This year has taken investors on a wild ride. At one point in March, the S&P 500 was down as much as 35% from its peak, but it's since rallied 48% from that low to at least move back into the black for the year. While the COVID-19 pandemic has proven problematic for some companies, it's proven beneficial to others. Traders continue to make bets on how long the fallout from the pandemic will last.

For a certain segment of investors, however, nothing's really changed. Retirees who relied on dividend stocks to deliver income before the coronavirus pandemic are still relying on the payouts from those dividend names. And the good news is, lots of these names are still just as well suited for retirees as they were at the end of last year.

Let's take a closer look at three dividend stocks that retirees should appreciate.

Dividend growth is just as important for retirees as the yield is at the time a stock is bought

Image source: Getty Images.

1. Johnson & Johnson is more than you realize

Dividend yield: 2.7%

Johnson & Johnson (NYSE:JNJ) is a name that regularly appears on lists of recommended dividend stocks. Indeed, it's almost become a cliche. But there's a good reason it's become such a frequent go-to name for income-minded investors: J&J has earned it.

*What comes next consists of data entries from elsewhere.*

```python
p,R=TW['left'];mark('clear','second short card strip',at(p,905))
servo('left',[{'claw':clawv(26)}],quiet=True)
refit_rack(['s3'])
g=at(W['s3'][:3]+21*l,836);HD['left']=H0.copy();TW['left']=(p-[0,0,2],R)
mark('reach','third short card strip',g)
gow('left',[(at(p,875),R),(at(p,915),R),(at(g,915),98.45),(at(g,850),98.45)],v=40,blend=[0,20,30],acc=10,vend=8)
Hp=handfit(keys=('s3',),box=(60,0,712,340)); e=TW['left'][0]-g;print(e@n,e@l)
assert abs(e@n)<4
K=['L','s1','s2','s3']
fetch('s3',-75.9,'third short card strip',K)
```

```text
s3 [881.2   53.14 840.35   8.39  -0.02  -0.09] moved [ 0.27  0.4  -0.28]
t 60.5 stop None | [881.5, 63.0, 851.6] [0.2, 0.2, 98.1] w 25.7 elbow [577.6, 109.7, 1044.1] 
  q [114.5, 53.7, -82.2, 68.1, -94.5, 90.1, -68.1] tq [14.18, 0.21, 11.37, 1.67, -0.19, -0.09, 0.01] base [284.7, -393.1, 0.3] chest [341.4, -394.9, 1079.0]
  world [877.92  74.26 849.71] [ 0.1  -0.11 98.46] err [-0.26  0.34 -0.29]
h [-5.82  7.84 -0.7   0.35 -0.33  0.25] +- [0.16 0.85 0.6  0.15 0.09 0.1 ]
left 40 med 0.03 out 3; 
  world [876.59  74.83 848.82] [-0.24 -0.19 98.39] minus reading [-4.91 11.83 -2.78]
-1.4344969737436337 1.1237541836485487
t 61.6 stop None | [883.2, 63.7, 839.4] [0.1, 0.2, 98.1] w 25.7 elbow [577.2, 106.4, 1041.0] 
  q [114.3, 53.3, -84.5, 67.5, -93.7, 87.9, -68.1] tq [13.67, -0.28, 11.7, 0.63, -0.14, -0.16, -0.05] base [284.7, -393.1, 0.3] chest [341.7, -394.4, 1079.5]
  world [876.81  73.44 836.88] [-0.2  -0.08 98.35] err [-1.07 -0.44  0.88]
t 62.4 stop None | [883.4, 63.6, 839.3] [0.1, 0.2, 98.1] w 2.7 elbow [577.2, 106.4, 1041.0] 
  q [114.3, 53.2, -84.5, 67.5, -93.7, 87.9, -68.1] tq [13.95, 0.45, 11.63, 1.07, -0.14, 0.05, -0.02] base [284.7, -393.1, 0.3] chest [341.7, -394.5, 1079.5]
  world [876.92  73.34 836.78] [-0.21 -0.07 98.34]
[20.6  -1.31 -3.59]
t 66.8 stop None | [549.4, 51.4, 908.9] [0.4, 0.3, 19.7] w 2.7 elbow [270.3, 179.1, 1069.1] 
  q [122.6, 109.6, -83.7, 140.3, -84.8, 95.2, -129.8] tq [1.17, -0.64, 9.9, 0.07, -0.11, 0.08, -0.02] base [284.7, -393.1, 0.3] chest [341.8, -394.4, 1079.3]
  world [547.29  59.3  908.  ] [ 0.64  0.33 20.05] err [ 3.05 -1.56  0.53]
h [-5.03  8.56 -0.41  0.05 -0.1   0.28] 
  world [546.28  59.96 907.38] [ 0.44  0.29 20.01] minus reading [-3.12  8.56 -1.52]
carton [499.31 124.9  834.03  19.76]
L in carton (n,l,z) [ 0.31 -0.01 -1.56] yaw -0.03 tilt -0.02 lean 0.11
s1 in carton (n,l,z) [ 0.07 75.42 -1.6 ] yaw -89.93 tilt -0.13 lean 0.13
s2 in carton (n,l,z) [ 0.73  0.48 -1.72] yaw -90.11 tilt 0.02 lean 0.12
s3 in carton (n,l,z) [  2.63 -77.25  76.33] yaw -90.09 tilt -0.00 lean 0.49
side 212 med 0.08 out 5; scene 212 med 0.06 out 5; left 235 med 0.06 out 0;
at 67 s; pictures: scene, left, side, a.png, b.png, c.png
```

There's a part of the company you know very well -- the Johnson & Johnson that makes baby shampoo. Then there's the piece of the company you probably know: Band-Aid brand bandages, Tylenol, Aveeno, Listerine, and other household products are also part of the Johnson & Johnson family.

What many investors and consumers may not fully appreciate, however, is just how much of a pharmaceutical company Johnson & Johnson is. With blockbuster drugs such as Stelara and Remicade in the portfolio along with fast-growers Xarelto and Imbruvica, this company can stand shoulder-to-shoulder with any of the more focused names in the pharma business. On top of that, J&J's medical-device arm accounts for about one-third of its sales.

This degree of diversity is a key reason why the company has been able to increase its dividend payout for 58 consecutive years.

2. Realty Income is holding up surprisingly well

Dividend yield: 4.8%

Shutdowns prompted by the coronavirus pandemic, in turn, prompted several consumer-facing corporate tenants to tell their landlords not to bother looking for rent checks. Struggling apparel chain Gap, for instance, stopped making rent payments on closed stores beginning in April.

Not even the biggest and best real estate investment trusts (REITs) with the strongest tenants have been immune to the impact of the COVID-19 pandemic, including Realty Income (NYSE:O). Shares of the REIT tumbled nearly 50% between February's peak and March's trough, with shareholders scurrying in fear of what was to come. Those shares have bounced back a little since that bottom, but only a little.

The impact of all those shutdowns and subsequently stalled lease payments hasn't been quite as rough on Realty Income as investors seem to have expected, though. For its fiscal quarter ending in June, it was able to collect a little more than 85% of the rent it was owed, and more than 82% of the rent due from its top 20 tenants.

It's not ideal, but it could have been worse. Better still, those collection rates seem to be stabilizing at those levels. If nothing else, shareholders know what to expect. While it may be at above-average risk, the trailing-12-month dividend translated into a healthy dividend yield of 4.8%.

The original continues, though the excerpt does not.